SDF-1/CXCL12 El plásmido de activación CRISPR (h) proporciona un enfoque específico y no destructivo para regular al alza la expresión endógena de CXCL12 sin alterar la secuencia de ADN subyacente.
SDF-1/CXCL12 El plásmido de activación CRISPR (h) es un sistema mediador de activación sinérgica (SAM) de tres plásmidos diseñado para la regulación al alza transcripcional altamente eficiente y específica del locus CXCL12 en líneas celulares humanas. El sistema se basa en una Cas9 catalíticamente inactiva (dCas9) que porta dos mutaciones inactivadoras (D10A y N863A) que eliminan la actividad nucleasa al tiempo que conservan la unión al ADN. Esta dCas9 se fusiona con VP64, un potente activador transcripcional, y se coexpresa con un gen de resistencia a la blasticidina para la selección. El segundo plásmido codifica la proteína de fusión MS2-p65-HSF1, un complejo activador secundario que actúa en conjunto con dCas9-VP64, junto con un gen de resistencia a la higromicina. El tercer plásmido codifica un ARN guía (sgRNA) específico del objetivo de 20 nt fusionado a dos aptámeros de ARN MS2 que reclutan el complejo MS2-p65-HSF1 al sitio de activación, acompañado de un gen de resistencia a la puromicina. Los tres plásmidos se administran en una proporción de masa de 1:1:1 para una expresión equilibrada de todos los componentes del sistema.

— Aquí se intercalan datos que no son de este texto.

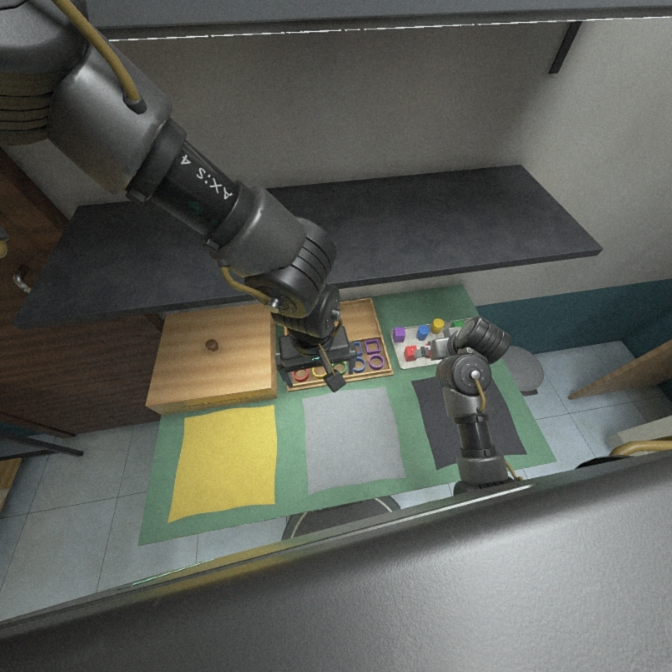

Una vez ensamblado en el locus diana, el complejo SAM se une aproximadamente 200 pb aguas arriba del sitio de inicio transcripcional CXCL12, donde VP64, p65 y HSF1 actúan de forma coordinada para reclutar la maquinaria transcripcional e impulsar la regulación al alza de la expresión endógena de SDF-1/CXCL12. A diferencia de la Cas9 con actividad nucleasa, dCas9 no introduce roturas de doble cadena ni modifica la secuencia genómica, preservando el locus nativo CXCL12 y permitiendo el estudio de las respuestas transcripcionales dependientes de SDF-1/CXCL12 en el locus endógeno, lo que la convierte en una herramienta valiosa para estudios funcionales, la identificación de genes diana y la modelización de la restauración de la vía SDF-1/CXCL12 en células tumorales con expresión de CXCL12 silenciada o reducida.
Sólo para uso en investigación. No destinado a uso diagnóstico o terapéutico.